Two Outstanding Shares to Invest in, Currently Sitting 20% Lower than Their Yearly Peak Prices
Two Outstanding Shares to Invest in, Currently Sitting 20% Lower than Their Yearly Peak Prices
Investors frequently oscillate between extremes, assigning lavish prices to some investments while undervaluing others. Currently, the S&P 500 is surging towards new record-breaking highs. However, certain sector leaders are struggling to keep up, with major players like United Parcel Service (UPS, -2.75%) and Nucor (NUE, -2.50%) currently around 20% below their 52-week peaks.
There are valid reasons to consider both of these underperformers.
UPS is in the midst of a turnaround
The reason why UPS is lagging behind the market is straightforward. In a nutshell, the company hasn't been performing at its best recently. For instance, through the first nine months of 2024, UPS's operating profit dropped to $5.5 billion from approximately $6.7 billion during the same period in 2023. The operating margin also reduced to 8.4% from 10.1%. Investors, needless to say, aren't enthused about the situation.
However, not all news is negative. UPS is one of a few significant package delivery companies. As more consumers shop online, the company is likely to benefit from this trend in the long term. Management is working tirelessly to enhance performance, and the efforts are starting to show results. The third-quarter operating profit increased to around $2 billion from $1.3 billion in the same quarter in 2023. The operating margin also improved to 8.9% from 6.4%. While it's not a full recovery yet, UPS seems to be heading in the right direction.
Furthermore, UPS has increased its dividend for 15 consecutive years. The stock currently offers an appealing 4.9% dividend yield. If you're comfortable with a turnaround situation, which appears to be approaching a crucial turning point, UPS could be an excellent addition to your portfolio.
Nucor is managing another industry swing gracefully
Nucor's story is drastically different. It's one of the largest steelmakers in North America, with a diverse business that includes both bulk steel and premium specialty products. Nucor is undeniably one of the best-managed steel companies in the world. However, the steel industry is inherently cyclical. Current market conditions are unfavorable, leading investors to sell off Nucor.
In numbers, Nucor's third-quarter revenue in 2024 decreased by 8% compared to the second quarter of the year and 15% compared to the third quarter of 2023. Despite the decline, this isn't an unprecedented event. When industry conditions are favorable, Nucor performs well. Conversely, it underperforms when conditions aren't favorable. However, over the long term, Nucor has consistently shown its ability to navigate industry cycles.
The best evidence of this is Nucor's status as a Dividend King, a select group of companies that have increased their dividends annually for at least 50 years. Achieving such a record, especially in a cyclical industry like steel, is a testament to exceptional management. Nucor's strength lies in its focus on reinvesting in its business, particularly during weak periods, when it can maximize its investment returns. Currently, the company is in the midst of a capital spending plan, which management believes will prepare Nucor for even brighter future prospects.
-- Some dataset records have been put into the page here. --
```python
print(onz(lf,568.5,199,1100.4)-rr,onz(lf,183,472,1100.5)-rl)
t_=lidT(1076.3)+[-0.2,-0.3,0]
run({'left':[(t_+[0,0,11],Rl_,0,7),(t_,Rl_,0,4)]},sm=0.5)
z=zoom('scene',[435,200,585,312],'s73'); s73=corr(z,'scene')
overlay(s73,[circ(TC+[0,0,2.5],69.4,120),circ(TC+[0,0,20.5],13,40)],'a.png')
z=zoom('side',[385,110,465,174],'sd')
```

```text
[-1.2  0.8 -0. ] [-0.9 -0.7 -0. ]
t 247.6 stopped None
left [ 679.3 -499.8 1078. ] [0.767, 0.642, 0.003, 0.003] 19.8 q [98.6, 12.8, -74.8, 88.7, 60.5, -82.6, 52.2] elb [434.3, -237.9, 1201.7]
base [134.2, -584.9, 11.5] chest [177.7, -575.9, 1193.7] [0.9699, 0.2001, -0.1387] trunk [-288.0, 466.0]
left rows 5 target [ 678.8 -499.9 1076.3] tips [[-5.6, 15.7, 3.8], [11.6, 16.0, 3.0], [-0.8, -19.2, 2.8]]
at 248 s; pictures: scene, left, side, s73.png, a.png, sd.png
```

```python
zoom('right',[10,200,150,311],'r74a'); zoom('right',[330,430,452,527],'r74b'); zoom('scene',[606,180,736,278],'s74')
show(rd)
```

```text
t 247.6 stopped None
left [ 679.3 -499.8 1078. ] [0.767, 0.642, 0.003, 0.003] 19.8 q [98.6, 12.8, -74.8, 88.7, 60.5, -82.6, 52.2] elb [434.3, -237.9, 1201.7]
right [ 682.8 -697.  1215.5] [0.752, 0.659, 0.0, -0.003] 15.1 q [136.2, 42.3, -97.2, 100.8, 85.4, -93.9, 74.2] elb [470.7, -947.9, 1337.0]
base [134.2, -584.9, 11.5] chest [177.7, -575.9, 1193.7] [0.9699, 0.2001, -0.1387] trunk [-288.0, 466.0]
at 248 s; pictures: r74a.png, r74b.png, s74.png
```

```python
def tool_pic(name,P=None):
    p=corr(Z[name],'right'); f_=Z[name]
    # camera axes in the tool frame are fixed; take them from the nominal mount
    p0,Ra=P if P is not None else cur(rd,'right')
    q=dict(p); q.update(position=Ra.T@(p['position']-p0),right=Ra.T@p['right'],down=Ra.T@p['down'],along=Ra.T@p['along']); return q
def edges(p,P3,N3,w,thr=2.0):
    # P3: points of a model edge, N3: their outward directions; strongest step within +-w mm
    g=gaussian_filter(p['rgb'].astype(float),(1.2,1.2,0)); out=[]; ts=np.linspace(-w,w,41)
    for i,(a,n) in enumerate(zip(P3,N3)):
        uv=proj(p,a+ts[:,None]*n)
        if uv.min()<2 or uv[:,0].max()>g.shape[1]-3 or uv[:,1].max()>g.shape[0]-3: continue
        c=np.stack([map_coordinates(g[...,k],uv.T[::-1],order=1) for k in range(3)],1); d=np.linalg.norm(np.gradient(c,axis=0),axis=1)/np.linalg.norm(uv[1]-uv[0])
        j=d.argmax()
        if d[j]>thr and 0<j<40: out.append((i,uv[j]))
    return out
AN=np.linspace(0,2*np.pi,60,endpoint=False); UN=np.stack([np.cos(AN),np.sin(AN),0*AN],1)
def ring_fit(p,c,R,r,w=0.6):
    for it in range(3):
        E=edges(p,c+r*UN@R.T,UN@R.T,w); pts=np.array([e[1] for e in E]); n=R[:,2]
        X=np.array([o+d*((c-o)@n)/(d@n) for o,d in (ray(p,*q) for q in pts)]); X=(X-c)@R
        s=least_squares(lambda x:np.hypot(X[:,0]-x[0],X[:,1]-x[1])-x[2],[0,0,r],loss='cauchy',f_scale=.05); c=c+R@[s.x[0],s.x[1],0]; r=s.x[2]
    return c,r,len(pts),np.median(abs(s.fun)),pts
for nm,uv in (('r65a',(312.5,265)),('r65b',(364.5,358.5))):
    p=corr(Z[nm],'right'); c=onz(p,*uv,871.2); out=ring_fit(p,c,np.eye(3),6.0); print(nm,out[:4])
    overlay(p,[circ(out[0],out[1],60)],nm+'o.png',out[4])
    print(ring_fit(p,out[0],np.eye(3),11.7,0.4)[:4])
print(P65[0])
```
This is a story that should appeal to long-term investors.
Still standing strong
UPS and Nucor are time-tested companies with impressive histories of success. It's undeniable that both companies are facing challenges, with their stocks currently around 20% below their respective 52-week highs. Despite the broader market reaching new record highs, long-term investors might want to give these two industry giants a closer look.
Considering their current underperformance in the market, it's worth exploring potential investment opportunities in both UPS and Nucor. Despite facing challenges, UPS is showing signs of improvement with a turnaround strategy in place, as evidenced by its increasing third-quarter operating profit and improved operating margin. The company's strong online shopping trends and consistent dividend payouts make it an appealing investment for those comfortable with turnaround situations.
Similarly, Nucor, another industry giant, is navigating the cyclical steel industry well. Despite current market conditions leading to a decrease in revenue, Nucor's status as a Dividend King and its focus on reinvesting during weaker periods demonstrate its ability to weather industry downturns and prepare for future growth. This long-term focus should appeal to investors seeking steady performance.